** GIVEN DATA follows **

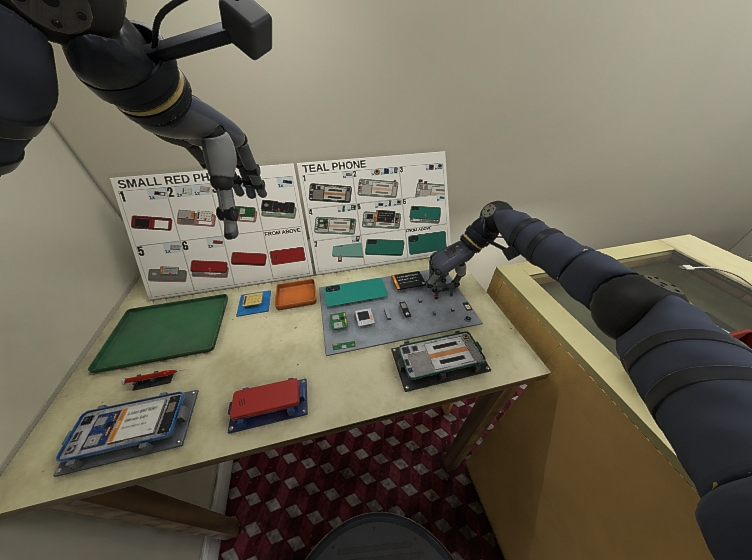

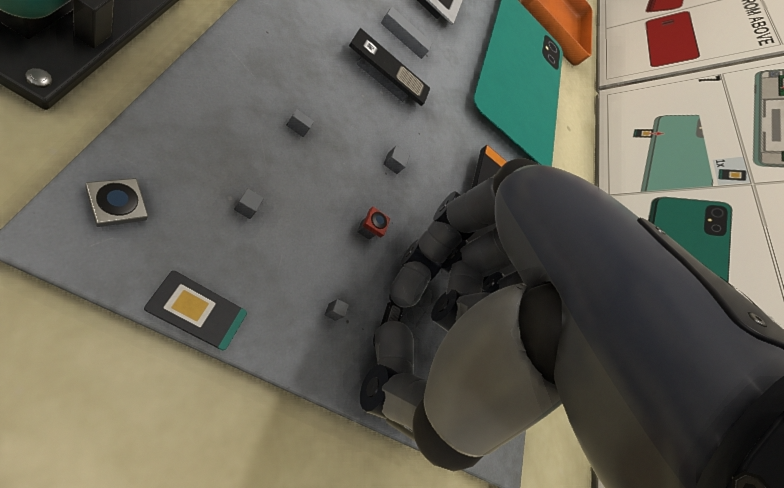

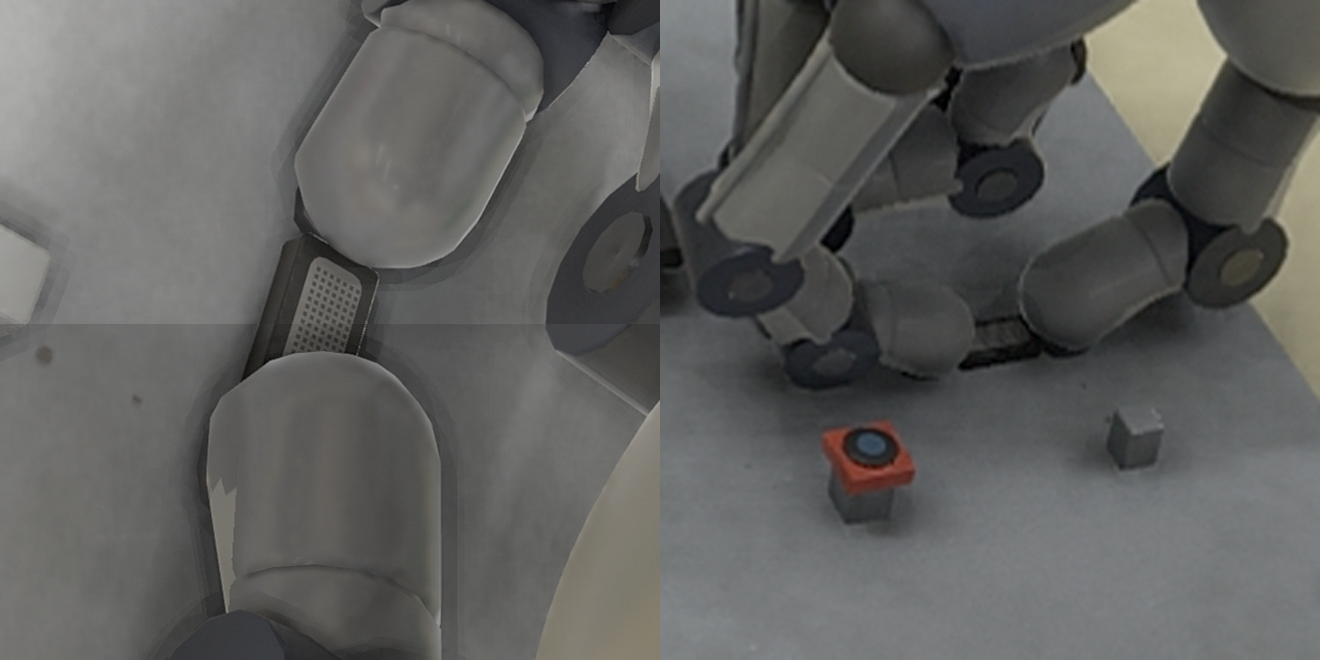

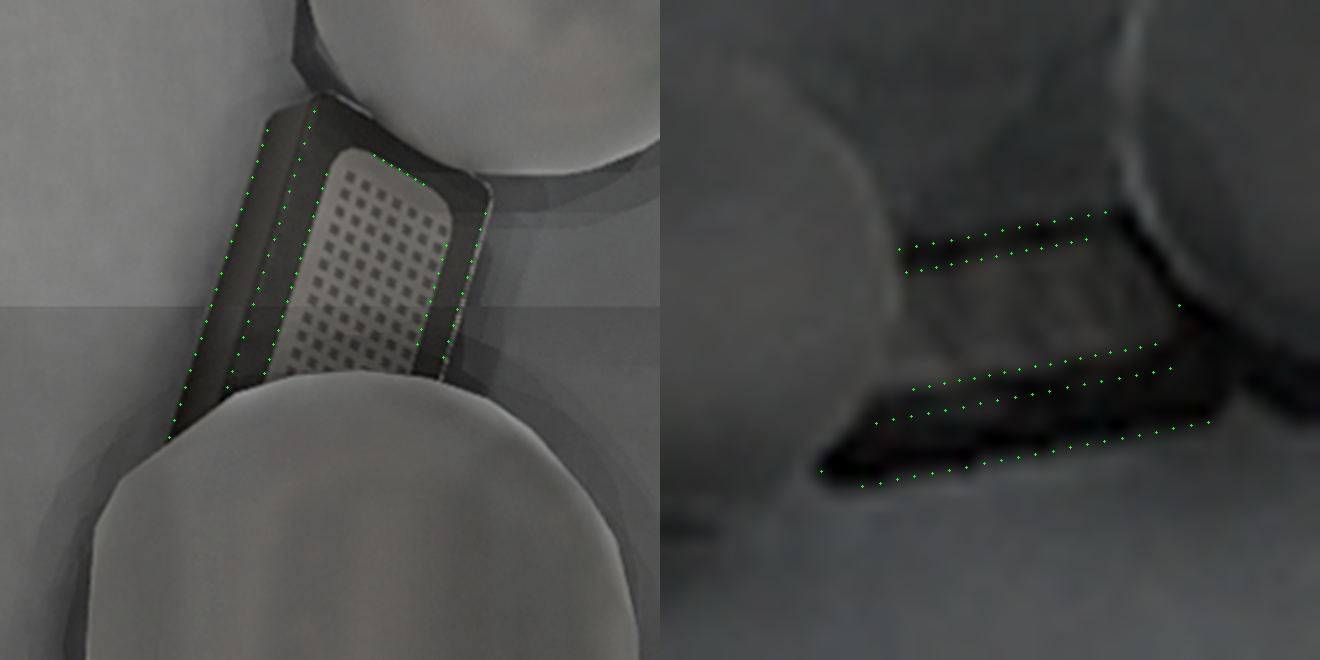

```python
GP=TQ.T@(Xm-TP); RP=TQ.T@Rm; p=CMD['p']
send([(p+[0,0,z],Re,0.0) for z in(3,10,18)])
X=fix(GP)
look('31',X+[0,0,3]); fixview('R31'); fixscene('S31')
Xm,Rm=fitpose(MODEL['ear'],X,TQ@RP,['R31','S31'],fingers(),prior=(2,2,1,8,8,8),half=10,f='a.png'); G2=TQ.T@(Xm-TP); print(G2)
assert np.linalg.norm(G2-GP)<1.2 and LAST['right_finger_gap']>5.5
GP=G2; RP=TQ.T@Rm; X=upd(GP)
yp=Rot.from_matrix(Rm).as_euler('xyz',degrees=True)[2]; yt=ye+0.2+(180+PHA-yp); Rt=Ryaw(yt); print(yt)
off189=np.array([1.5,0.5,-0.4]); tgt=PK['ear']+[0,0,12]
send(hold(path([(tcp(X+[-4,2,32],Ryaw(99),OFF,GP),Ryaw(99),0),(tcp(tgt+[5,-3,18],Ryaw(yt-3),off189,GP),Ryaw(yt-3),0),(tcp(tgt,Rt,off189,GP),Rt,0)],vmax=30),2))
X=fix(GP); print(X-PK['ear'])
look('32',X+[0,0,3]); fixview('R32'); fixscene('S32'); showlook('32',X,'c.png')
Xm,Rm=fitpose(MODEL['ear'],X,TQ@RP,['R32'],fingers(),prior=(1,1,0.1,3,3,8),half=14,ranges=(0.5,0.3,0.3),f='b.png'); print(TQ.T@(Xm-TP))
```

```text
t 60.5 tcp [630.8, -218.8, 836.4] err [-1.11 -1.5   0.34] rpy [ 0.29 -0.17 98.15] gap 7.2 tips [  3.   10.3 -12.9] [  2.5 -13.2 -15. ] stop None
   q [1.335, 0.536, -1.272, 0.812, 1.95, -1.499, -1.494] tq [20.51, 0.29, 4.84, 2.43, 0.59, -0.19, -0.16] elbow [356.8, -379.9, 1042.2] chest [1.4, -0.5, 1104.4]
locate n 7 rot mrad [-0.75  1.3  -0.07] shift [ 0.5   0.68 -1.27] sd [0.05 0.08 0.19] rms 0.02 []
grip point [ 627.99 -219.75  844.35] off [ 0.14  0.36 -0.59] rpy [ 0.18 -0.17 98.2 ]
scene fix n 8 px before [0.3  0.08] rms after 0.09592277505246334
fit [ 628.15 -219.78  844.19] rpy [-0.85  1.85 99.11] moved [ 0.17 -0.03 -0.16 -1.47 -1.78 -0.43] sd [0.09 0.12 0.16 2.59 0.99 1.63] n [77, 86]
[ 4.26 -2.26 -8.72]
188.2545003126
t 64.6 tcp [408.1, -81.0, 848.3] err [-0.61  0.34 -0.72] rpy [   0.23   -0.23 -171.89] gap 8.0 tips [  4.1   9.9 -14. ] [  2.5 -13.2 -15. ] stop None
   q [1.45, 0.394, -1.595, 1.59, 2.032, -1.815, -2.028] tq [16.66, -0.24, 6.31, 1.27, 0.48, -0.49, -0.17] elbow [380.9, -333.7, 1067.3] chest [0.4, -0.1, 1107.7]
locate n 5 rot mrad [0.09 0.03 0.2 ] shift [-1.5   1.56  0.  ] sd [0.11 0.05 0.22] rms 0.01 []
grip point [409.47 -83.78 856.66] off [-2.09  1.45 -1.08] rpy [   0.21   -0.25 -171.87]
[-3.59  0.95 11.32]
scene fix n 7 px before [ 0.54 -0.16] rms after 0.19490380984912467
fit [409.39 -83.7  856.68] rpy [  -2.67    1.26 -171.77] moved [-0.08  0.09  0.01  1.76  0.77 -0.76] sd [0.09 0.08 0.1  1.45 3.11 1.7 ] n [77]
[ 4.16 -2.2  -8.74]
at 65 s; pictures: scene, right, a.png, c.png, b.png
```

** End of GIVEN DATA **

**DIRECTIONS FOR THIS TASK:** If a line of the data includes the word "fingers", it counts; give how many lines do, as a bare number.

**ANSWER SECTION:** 2